A touchscreen is not just a fancypants alternative to using a mouse.
To push an onscreen button with a mouse involves several layers of indirection: you move your hand to push a device to move a tiny arrow across the screen until it is over the button, then you move your finger to push a physical button.
To push the same button on a touch screen, you just reach out and tap it.
This is the reason Apple uses the word “magical” in iPad marketing material. Being able to manipulate these virtual things directly, with your hands, is a big deal.
I don’t remember how long ago I had the idea for Fingerpaintball. There were a half dozen Breakout derivatives on the App Store already, but they all required the player to swipe a finger to move a paddle to hit the ball. While it works well with a joystick or a mouse, the interaction feels needlessly artificial on a touchscreen.
In October 2010 I started work on a Breakout-type game that would take advantage of iPad’s touchscreen. Instead of moving a virtual paddle, the player would draw a line, and the ball would bounce off those lines. The project was also a good opportunity for myself to re-learn OpenGL, since I hadn’t used it in so long.
Work slowed in November, due to demands from a part-time tech support role. It all but stopped in December, due to family obligations involving a trip halfway around the world. In January and February I was busy with client work, and Fingerpaintball was firmly on the back burner.
One does not usually need to register an app with iTunes until you are ready to upload a finished binary, but certain functionality, such as Game Center and In-App Purchases, require that you register the app in order to test it. Registering your app reserves the name you choose, but it also starts a countdown: if you don’t upload a binary within 120 days, the registration will be deleted and you won’t be able to use the name any more.
So in mid-February I received a warning: if I didn’t ship by March 17, I’d lose the name Fingerpaintball. Other developers on iphonesb advised me to simply delete it myself to avoid the penalty, re-registering it later when I was ready to finish the app. Ignoring them, I decided to use the deadline as motivation to finish the damn thing. Real artists ship.
It wasn’t until March 11 that I had time to work on the game again. I originally had a sizable list of things that “needed” to be in the 1.0 release, but with only a week remaining, I quickly learned what was really essential and what was not. For example, my intention from the start was to release the game under a fremium model: free to play the first few levels, pay to play the rest. Designing all the levels and implementing In-App Purchase was therefore necessary for 1.0, until I realized it wasn’t.
The advanced levels and the purchasing could wait for a later release. Bonuses could also wait. Multiball could wait. Sound effects could wait. It turns out that, when a hard deadline is approaching, a lot of things I thought were necessary could wait.

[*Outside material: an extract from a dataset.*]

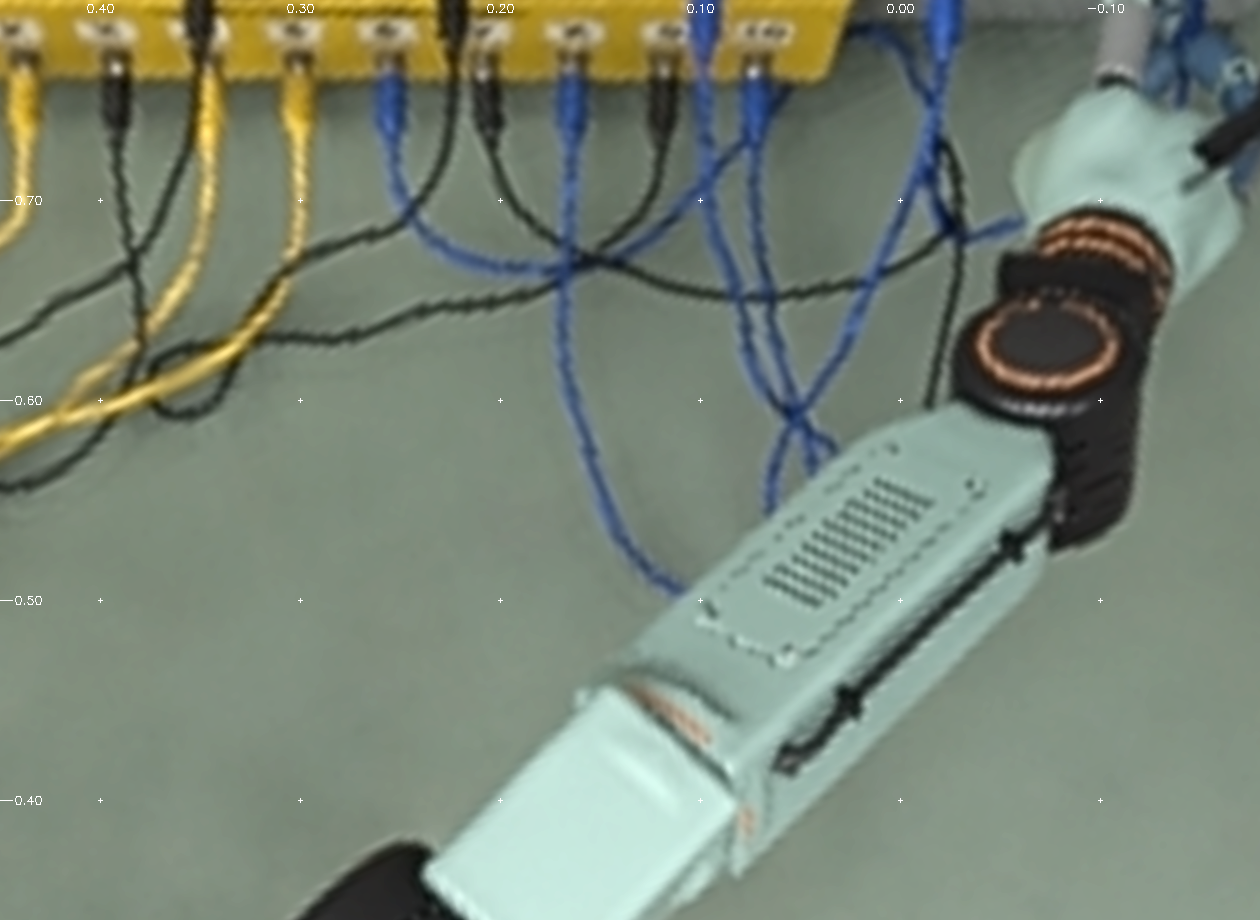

I thought I understood the idea that You Should Be Embarrassed By Your 1.0, but I didn’t really understand until now. In the past I would write what I believed to be a minimal feature list, and as I worked, adjust the release date accordingly. Now I see I had it backwards: I should have been picking a release date, then trimming feature list as I go.
So far there are two reviews on the U.S. App Store and they both basically say the same thing: a good concept but kind of boring to play. I tend to agree. I am embarrassed by Fingerpaintball in its current form. The parts that are there work well, but it’s just not enough.

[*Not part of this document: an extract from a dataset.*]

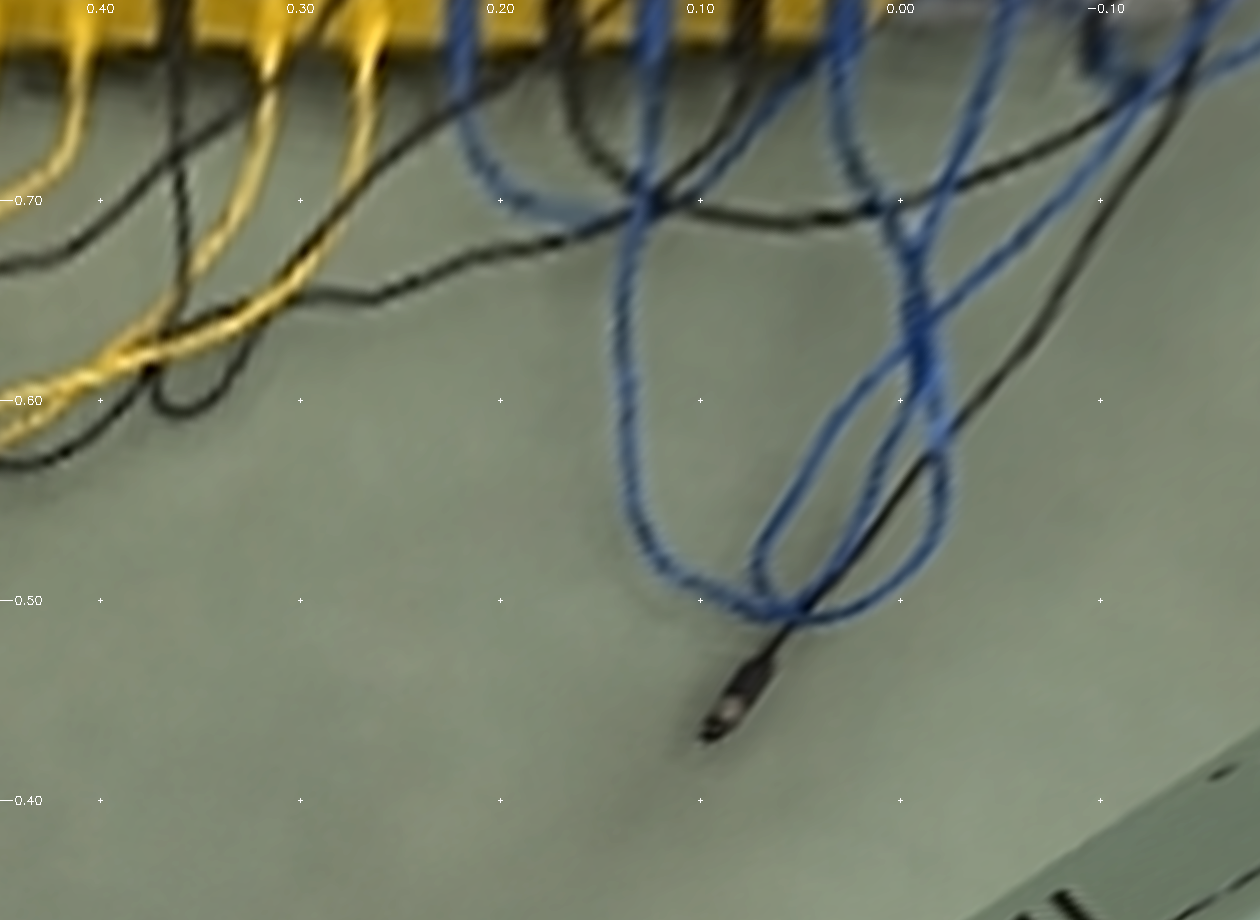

I wonder, though, if iterative development applies to games. Changing the interface of a utility doesn’t have the same implications as changing the rules of a game. If people are competing via a leaderboard, an update can create an uneven playing field. But these are not insurmountable problems: new leaderboards can be created, or people can simply deal with it. World of Warcraft has an enormously sophisticated set of rules that has changed several times over its lifetime; if Blizzard can find a way to manage, so can I.